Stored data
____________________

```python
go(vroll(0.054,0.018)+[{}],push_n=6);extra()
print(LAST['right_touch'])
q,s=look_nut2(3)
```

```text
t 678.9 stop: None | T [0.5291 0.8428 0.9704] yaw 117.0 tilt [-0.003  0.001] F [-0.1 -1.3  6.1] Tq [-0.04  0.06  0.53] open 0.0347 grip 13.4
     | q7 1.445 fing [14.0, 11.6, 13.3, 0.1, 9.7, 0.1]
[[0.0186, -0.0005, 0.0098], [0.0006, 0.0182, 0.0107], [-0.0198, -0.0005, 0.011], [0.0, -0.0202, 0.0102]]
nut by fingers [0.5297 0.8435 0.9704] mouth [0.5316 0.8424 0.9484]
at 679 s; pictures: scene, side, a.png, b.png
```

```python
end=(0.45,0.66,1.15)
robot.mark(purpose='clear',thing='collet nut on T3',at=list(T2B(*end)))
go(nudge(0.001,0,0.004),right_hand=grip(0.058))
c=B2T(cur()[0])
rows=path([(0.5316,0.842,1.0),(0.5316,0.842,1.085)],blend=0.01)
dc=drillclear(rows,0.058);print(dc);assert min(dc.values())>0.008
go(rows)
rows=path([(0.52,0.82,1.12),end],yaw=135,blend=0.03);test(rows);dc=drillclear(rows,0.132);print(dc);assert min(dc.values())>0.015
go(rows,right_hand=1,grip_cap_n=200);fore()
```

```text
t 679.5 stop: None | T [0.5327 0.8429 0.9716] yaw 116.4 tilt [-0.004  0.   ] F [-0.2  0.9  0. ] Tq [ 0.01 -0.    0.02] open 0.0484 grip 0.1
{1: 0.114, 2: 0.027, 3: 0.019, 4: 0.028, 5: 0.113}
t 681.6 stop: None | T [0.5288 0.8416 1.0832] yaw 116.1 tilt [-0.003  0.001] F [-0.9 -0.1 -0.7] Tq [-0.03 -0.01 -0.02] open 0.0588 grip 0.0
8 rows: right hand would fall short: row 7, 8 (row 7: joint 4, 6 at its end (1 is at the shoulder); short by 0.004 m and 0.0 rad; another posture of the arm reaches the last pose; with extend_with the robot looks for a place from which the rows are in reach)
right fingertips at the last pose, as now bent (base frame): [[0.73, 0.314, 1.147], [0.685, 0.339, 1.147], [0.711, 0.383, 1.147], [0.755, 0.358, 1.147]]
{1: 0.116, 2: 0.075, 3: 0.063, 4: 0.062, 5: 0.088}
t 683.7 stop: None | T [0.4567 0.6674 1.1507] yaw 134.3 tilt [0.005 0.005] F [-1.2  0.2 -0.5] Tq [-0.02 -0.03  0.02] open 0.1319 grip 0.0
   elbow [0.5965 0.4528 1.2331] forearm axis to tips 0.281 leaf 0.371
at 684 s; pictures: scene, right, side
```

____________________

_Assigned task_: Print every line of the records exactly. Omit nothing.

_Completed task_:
```python
go(vroll(0.054,0.018)+[{}],push_n=6);extra()
print(LAST['right_touch'])
q,s=look_nut2(3)
```

```text
t 678.9 stop: None | T [0.5291 0.8428 0.9704] yaw 117.0 tilt [-0.003  0.001] F [-0.1 -1.3  6.1] Tq [-0.04  0.06  0.53] open 0.0347 grip 13.4
     | q7 1.445 fing [14.0, 11.6, 13.3, 0.1, 9.7, 0.1]
[[0.0186, -0.0005, 0.0098], [0.0006, 0.0182, 0.0107], [-0.0198, -0.0005, 0.011], [0.0, -0.0202, 0.0102]]
nut by fingers [0.5297 0.8435 0.9704] mouth [0.5316 0.8424 0.9484]
at 679 s; pictures: scene, side, a.png, b.png
```

```python
end=(0.45,0.66,1.15)
robot.mark(purpose='clear',thing='collet nut on T3',at=list(T2B(*end)))
go(nudge(0.001,0,0.004),right_hand=grip(0.058))
c=B2T(cur()[0])
rows=path([(0.5316,0.842,1.0),(0.5316,0.842,1.085)],blend=0.01)
dc=drillclear(rows,0.058);print(dc);assert min(dc.values())>0.008
go(rows)
rows=path([(0.52,0.82,1.12),end],yaw=135,blend=0.03);test(rows);dc=drillclear(rows,0.132);print(dc);assert min(dc.values())>0.015
go(rows,right_hand=1,grip_cap_n=200);fore()
```

```text
t 679.5 stop: None | T [0.5327 0.8429 0.9716] yaw 116.4 tilt [-0.004  0.   ] F [-0.2  0.9  0. ] Tq [ 0.01 -0.    0.02] open 0.0484 grip 0.1
{1: 0.114, 2: 0.027, 3: 0.019, 4: 0.028, 5: 0.113}
t 681.6 stop: None | T [0.5288 0.8416 1.0832] yaw 116.1 tilt [-0.003  0.001] F [-0.9 -0.1 -0.7] Tq [-0.03 -0.01 -0.02] open 0.0588 grip 0.0
8 rows: right hand would fall short: row 7, 8 (row 7: joint 4, 6 at its end (1 is at the shoulder); short by 0.004 m and 0.0 rad; another posture of the arm reaches the last pose; with extend_with the robot looks for a place from which the rows are in reach)
right fingertips at the last pose, as now bent (base frame): [[0.73, 0.314, 1.147], [0.685, 0.339, 1.147], [0.711, 0.383, 1.147], [0.755, 0.358, 1.147]]
{1: 0.116, 2: 0.075, 3: 0.063, 4: 0.062, 5: 0.088}
t 683.7 stop: None | T [0.4567 0.6674 1.1507] yaw 134.3 tilt [0.005 0.005] F [-1.2  0.2 -0.5] Tq [-0.02 -0.03  0.02] open 0.1319 grip 0.0
   elbow [0.5965 0.4528 1.2331] forearm axis to tips 0.281 leaf 0.371
at 684 s; pictures: scene, right, side
```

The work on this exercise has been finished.